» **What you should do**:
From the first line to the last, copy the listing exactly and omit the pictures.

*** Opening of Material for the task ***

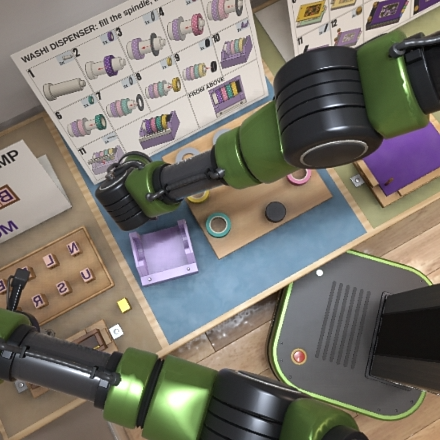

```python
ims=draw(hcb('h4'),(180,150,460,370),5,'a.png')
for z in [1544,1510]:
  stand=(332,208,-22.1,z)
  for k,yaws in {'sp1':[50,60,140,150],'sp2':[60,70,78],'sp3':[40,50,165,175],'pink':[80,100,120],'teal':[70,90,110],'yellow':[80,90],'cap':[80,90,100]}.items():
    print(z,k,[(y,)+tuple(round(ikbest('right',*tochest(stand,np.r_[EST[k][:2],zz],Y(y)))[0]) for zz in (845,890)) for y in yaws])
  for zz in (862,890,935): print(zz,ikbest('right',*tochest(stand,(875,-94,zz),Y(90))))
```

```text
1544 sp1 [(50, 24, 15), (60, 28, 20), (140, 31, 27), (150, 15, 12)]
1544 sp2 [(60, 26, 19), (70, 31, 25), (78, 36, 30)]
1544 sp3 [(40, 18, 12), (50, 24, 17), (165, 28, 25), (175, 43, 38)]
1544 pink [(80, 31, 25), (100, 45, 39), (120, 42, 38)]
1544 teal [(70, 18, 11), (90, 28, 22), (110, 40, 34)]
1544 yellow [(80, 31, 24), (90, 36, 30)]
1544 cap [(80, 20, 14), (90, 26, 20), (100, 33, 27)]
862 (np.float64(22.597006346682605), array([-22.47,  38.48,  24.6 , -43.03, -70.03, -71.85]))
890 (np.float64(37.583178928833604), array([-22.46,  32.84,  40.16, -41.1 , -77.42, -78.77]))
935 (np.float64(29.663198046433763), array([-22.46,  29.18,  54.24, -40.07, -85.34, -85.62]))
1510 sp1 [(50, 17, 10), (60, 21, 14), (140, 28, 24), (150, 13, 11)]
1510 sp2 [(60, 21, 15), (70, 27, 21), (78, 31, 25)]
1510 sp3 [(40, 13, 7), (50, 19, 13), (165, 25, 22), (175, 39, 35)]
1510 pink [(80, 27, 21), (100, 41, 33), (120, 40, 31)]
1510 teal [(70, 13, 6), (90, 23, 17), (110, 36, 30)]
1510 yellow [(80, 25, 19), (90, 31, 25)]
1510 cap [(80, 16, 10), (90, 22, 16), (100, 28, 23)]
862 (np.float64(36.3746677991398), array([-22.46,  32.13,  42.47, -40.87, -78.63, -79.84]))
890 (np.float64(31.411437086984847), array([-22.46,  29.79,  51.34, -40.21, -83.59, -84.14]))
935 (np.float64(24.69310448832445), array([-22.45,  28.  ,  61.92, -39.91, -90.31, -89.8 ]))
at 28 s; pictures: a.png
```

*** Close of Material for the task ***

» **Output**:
```python
ims=draw(hcb('h4'),(180,150,460,370),5,'a.png')
for z in [1544,1510]:
  stand=(332,208,-22.1,z)
  for k,yaws in {'sp1':[50,60,140,150],'sp2':[60,70,78],'sp3':[40,50,165,175],'pink':[80,100,120],'teal':[70,90,110],'yellow':[80,90],'cap':[80,90,100]}.items():
    print(z,k,[(y,)+tuple(round(ikbest('right',*tochest(stand,np.r_[EST[k][:2],zz],Y(y)))[0]) for zz in (845,890)) for y in yaws])
  for zz in (862,890,935): print(zz,ikbest('right',*tochest(stand,(875,-94,zz),Y(90))))
```

```text
1544 sp1 [(50, 24, 15), (60, 28, 20), (140, 31, 27), (150, 15, 12)]
1544 sp2 [(60, 26, 19), (70, 31, 25), (78, 36, 30)]
1544 sp3 [(40, 18, 12), (50, 24, 17), (165, 28, 25), (175, 43, 38)]
1544 pink [(80, 31, 25), (100, 45, 39), (120, 42, 38)]
1544 teal [(70, 18, 11), (90, 28, 22), (110, 40, 34)]
1544 yellow [(80, 31, 24), (90, 36, 30)]
1544 cap [(80, 20, 14), (90, 26, 20), (100, 33, 27)]
862 (np.float64(22.597006346682605), array([-22.47,  38.48,  24.6 , -43.03, -70.03, -71.85]))
890 (np.float64(37.583178928833604), array([-22.46,  32.84,  40.16, -41.1 , -77.42, -78.77]))
935 (np.float64(29.663198046433763), array([-22.46,  29.18,  54.24, -40.07, -85.34, -85.62]))
1510 sp1 [(50, 17, 10), (60, 21, 14), (140, 28, 24), (150, 13, 11)]
1510 sp2 [(60, 21, 15), (70, 27, 21), (78, 31, 25)]
1510 sp3 [(40, 13, 7), (50, 19, 13), (165, 25, 22), (175, 39, 35)]
1510 pink [(80, 27, 21), (100, 41, 33), (120, 40, 31)]
1510 teal [(70, 13, 6), (90, 23, 17), (110, 36, 30)]
1510 yellow [(80, 25, 19), (90, 31, 25)]
1510 cap [(80, 16, 10), (90, 22, 16), (100, 28, 23)]
862 (np.float64(36.3746677991398), array([-22.46,  32.13,  42.47, -40.87, -78.63, -79.84]))
890 (np.float64(31.411437086984847), array([-22.46,  29.79,  51.34, -40.21, -83.59, -84.14]))
935 (np.float64(24.69310448832445), array([-22.45,  28.  ,  61.92, -39.91, -90.31, -89.8 ]))
at 28 s; pictures: a.png
```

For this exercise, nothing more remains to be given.